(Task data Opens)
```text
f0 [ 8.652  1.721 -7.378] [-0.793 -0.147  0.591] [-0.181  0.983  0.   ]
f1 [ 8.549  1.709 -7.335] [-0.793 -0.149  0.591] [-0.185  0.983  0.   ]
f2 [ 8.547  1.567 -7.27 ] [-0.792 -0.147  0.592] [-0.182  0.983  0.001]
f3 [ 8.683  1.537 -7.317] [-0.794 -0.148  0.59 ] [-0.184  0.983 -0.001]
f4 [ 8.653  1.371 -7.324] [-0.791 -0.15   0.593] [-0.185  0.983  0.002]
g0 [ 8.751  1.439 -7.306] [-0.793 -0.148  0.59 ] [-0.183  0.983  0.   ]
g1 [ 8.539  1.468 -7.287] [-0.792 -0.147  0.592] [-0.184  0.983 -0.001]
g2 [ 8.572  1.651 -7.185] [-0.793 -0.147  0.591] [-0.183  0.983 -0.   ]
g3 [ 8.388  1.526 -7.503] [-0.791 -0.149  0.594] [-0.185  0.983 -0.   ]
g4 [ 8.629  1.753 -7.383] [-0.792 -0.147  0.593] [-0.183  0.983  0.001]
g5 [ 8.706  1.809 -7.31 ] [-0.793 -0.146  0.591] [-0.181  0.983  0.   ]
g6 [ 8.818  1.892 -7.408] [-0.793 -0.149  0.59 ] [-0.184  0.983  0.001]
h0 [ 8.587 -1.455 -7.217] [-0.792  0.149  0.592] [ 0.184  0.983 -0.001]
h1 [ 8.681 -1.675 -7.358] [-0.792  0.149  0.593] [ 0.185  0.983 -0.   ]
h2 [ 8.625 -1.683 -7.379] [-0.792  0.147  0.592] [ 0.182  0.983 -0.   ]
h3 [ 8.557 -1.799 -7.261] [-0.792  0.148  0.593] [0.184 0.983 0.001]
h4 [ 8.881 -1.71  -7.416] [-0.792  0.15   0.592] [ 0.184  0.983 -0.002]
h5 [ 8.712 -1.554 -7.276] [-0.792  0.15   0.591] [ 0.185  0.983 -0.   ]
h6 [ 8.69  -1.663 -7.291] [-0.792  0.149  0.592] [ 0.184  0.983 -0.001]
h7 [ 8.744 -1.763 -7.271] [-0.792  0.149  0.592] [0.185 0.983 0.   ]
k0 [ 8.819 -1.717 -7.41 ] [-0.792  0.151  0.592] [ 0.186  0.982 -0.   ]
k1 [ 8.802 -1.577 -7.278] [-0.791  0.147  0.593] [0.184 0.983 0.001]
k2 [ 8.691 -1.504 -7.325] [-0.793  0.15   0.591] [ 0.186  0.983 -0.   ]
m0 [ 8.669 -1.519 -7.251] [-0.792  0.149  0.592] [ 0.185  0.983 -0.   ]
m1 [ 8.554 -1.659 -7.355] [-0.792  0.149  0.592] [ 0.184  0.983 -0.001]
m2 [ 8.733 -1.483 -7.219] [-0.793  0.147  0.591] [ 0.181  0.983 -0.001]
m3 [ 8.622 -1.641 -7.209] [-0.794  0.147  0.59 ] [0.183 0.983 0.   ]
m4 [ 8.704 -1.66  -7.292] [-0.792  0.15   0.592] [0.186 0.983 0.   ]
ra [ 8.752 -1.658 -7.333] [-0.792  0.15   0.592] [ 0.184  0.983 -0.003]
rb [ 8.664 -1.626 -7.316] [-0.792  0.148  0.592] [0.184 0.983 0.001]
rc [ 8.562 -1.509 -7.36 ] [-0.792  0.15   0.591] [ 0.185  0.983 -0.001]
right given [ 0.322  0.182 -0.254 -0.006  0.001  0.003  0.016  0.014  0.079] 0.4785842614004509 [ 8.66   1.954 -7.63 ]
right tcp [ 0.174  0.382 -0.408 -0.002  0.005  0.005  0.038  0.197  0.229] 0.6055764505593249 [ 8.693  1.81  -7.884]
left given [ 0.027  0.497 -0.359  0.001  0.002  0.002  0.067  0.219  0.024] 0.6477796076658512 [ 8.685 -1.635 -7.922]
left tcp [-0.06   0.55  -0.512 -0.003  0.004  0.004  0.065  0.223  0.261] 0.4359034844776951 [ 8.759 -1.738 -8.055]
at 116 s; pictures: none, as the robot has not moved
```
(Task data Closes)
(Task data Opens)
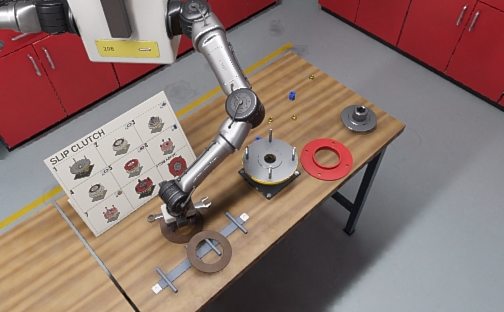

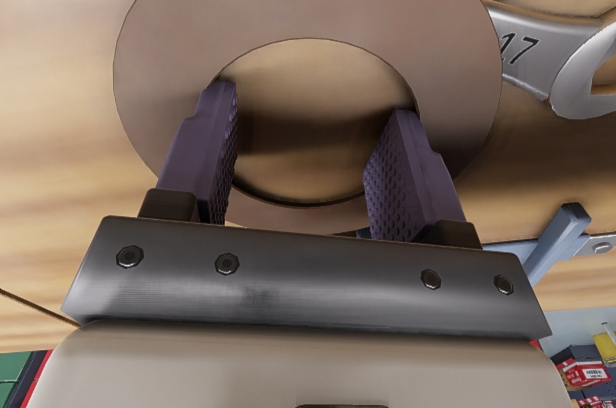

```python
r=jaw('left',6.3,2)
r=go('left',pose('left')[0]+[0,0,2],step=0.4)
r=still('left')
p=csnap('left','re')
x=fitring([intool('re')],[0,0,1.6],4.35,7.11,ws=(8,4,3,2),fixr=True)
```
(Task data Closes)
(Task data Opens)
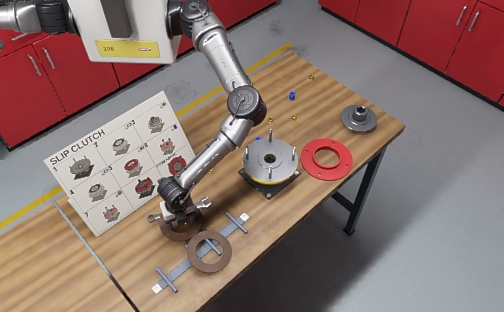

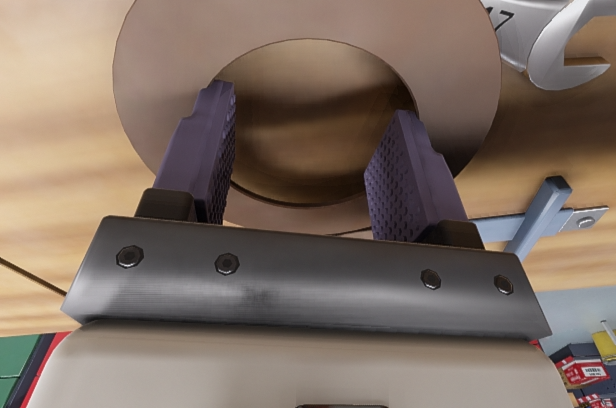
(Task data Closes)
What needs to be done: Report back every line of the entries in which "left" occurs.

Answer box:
left given [ 0.027  0.497 -0.359  0.001  0.002  0.002  0.067  0.219  0.024] 0.6477796076658512 [ 8.685 -1.635 -7.922]
left tcp [-0.06   0.55  -0.512 -0.003  0.004  0.004  0.065  0.223  0.261] 0.4359034844776951 [ 8.759 -1.738 -8.055]
r=jaw('left',6.3,2)
r=go('left',pose('left')[0]+[0,0,2],step=0.4)
r=still('left')
p=csnap('left','re')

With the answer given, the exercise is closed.